Basta al populismo berlusconiano. La destra italiana non ne ha più bisogno. E' giunta l'ora di fare una profonda riflessione all'interno di movimenti come Forza Italia, Alleanza Nazionale e la Lega lombarda.
Se si vuole pensare a un vero rinnovamento, a un futuro partito unico della destra dobbiamo concentrarci su quelli che sono i nostri valori, gli ideali e le idee per il cambiamento.
Non possiamo più aggrapparci a un Berlusconi ormai settantenne, megalomane e con un passato alquanto oscuro su alcuni punti( mi riferisco ad esempio alle modalità con cui il giovane imprenditore riuscì ad ottenere i finanziamenti per inziare la sua gloriosa ascesa o alla sua amicizia con Bettino Craxi).
E' vero, ci ha portati alla vittoria per ben due volte; ma a quale prezzo: tralasciando gaffe di livello planetario, leggi ad personam e una tragica presenza in Iraq, la sua personalità ha di fatto spento il fuoco, la vitalità degli altri partiti alleati.
Fini, possibile erede, si è rivelato come persona senza polso. An si è sgonfiata nelle mille battaglie interne per togliersi l'etichetta di partito fascista, rinnegando il suo passato.

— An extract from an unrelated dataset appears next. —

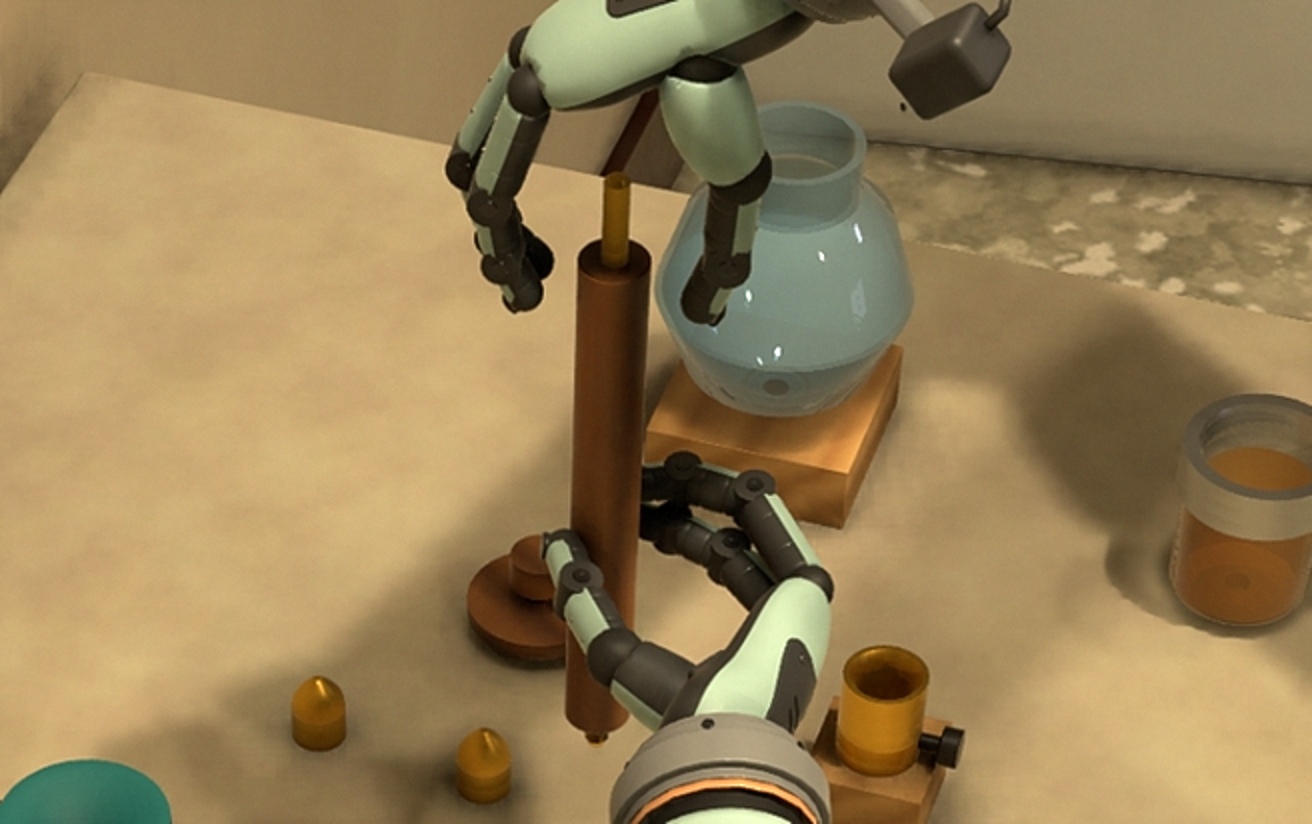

La lega è e purtroppo continua ad essere un movimento populista e violento, sempre pronto a far saltare gli equilibri nella coalizione di centro destra. Solo Berlusconi riesce a fermarla.
Ora, di fronte a tale situazione, come possiamo desiderare che la nostra destra ritorni di nuovo al governo? Vogliamo di nuovo rivivere i cinque anni della legislatura Berlusconi?
E' vero, il governo Prodi è letteralmente un disastro. Fa brodo da tutte le parti.
Ma la destra non è ancora pronta per tornare a governare: manca un programma, una coalizione ed una valida alternativa a Berlusconi.
Bisogna lasciare posto alle nuove generazioni e alla loro volontà di partecipare alla costruzione di una nuova Italia.
Si deve costruire un partito unico, giovane, dinamico e che abbia questi tre cardini come fondamenta : valori, tradizioni e riformismo.
Io sono fiducioso. Insieme, uniti non possiamo fallire.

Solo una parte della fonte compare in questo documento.